空白の卒業アルバム

翌日の放課後、榊原先生は結月と真帆を校長室へ連れていった。

窓の外は曇っていて、まだ雨は降っていない。
でも空気は重く、いつ降り出してもおかしくない色をしていた。

校長室の机の上には、古い出席簿と、もう一冊、分厚い台帳が置かれていた。
卒業証書授与台帳だと、榊原先生が教えてくれた。

校長は五十代くらいの、温厚そうな先生だった。
けれど今は、机の上の古い紙を見つめる目がひどく険しい。

榊原先生が、低い声で言う。

「これが、当時の三年E組の出席簿です。
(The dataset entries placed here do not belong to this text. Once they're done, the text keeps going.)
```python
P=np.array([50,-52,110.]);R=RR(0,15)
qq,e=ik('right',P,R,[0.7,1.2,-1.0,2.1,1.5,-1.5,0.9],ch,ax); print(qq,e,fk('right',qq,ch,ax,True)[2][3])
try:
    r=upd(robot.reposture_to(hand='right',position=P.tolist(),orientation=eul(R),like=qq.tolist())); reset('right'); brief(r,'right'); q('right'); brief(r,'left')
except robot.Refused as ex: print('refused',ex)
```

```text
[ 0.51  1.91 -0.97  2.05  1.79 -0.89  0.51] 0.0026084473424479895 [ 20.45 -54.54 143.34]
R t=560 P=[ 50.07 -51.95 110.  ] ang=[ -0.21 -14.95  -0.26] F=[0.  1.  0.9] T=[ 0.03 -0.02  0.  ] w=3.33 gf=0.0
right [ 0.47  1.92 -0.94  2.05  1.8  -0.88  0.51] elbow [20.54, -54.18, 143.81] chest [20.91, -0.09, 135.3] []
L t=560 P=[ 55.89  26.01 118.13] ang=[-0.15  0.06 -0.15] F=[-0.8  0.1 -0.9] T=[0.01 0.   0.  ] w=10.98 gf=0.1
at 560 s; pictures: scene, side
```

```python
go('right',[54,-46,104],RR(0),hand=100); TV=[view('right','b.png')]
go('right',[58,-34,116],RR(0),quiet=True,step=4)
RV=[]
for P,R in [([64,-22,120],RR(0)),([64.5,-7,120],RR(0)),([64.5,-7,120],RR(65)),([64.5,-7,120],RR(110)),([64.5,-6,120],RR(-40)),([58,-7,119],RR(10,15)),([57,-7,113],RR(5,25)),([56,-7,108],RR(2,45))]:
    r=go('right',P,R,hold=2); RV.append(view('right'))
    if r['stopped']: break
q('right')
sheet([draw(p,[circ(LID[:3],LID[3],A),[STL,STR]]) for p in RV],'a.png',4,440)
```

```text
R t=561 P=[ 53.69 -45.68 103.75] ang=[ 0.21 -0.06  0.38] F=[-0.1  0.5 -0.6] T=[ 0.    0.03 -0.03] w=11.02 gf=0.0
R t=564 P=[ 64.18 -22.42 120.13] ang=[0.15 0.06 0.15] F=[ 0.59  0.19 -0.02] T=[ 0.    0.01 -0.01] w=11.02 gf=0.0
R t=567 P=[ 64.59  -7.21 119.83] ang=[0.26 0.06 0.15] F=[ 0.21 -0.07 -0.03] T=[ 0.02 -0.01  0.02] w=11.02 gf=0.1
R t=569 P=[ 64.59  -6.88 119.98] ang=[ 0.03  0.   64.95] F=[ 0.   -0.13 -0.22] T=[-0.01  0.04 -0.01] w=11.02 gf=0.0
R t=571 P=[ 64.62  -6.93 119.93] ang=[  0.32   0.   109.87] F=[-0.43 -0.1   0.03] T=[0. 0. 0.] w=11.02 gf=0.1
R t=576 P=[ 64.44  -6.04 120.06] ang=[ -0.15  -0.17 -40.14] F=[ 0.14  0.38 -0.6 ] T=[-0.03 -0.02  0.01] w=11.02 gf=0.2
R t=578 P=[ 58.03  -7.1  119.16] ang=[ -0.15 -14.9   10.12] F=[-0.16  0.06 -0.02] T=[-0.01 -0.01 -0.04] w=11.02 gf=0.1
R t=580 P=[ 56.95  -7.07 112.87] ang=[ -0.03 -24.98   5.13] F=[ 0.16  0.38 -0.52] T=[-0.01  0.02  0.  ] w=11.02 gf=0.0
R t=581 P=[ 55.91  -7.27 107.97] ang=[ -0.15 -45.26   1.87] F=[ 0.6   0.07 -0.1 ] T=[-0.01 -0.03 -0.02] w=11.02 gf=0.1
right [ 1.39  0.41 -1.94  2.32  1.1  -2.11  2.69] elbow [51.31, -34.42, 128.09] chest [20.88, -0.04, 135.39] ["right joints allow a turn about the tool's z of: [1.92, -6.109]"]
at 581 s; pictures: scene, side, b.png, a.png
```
朝倉陽介の名前が残っています」

校長は無言でページをめくった。
朝倉陽介。
その四文字の前で、指が止まる。

次に、卒業証書授与台帳が開かれた。

三年E組の欄。
一人分だけ、証書番号の横が空白になっている。
名前を書くべき場所も、受領印の欄も、何もない。
ぽっかり抜けたまま、そこだけ時間が止まっていた。

「……欠番になっていたんですね」

真帆が、ほとんど息みたいな声で言った。

校長はゆっくり頷いた。

「学校が、呼ぶべきだった名前です」

その声は重かった。
今ここにいる誰の責任でもないはずなのに、それでも学校の長として、受け取らなければならない重さみたいだった。

結月は、机の前でぎゅっと拳を握った。

「校長先生」

自分でも驚くくらい、声はまっすぐ出た。

「お願いします。先輩の名前を、呼んでください」

校長は結月を見た。
包帯の残る手。青白い顔。けれど逸らさない目。
その全部を見てから、静かに息を吐く。

「……卒業式の最後に、正式に読み上げます」

結月の心臓が、強く鳴った。

「ただし、証書は新しく作り直さなければならない。学校印も、記録も、全部整える必要がある」

「私たち、手伝います」

真帆がすぐに言った。

校長は小さく頷いた。

その日の夕方、校長室の長机に白い証書用紙が広げられた。
校長が筆を取り、ゆっくりと名前を書く。

朝倉陽介

黒いインクが紙に染みていく。
そのたびに、結月の胸の奥で、何かが少しずつ形を取り戻していく気がした。

いなかったことにされた名前が、今、学校の紙の上に戻ってくる。

榊原先生が、そっと朱い校印を押す。
乾いた音が、小さく響いた。

その瞬間、窓の外で、ぽつりと雨が落ちた。

真帆が思わず窓を見る。
結月もつられて顔を上げる。

空は灰色のままで、雨はまだ小さい。
けれど、たしかに降り始めていた。

まるで、間に合ったと教えるみたいに。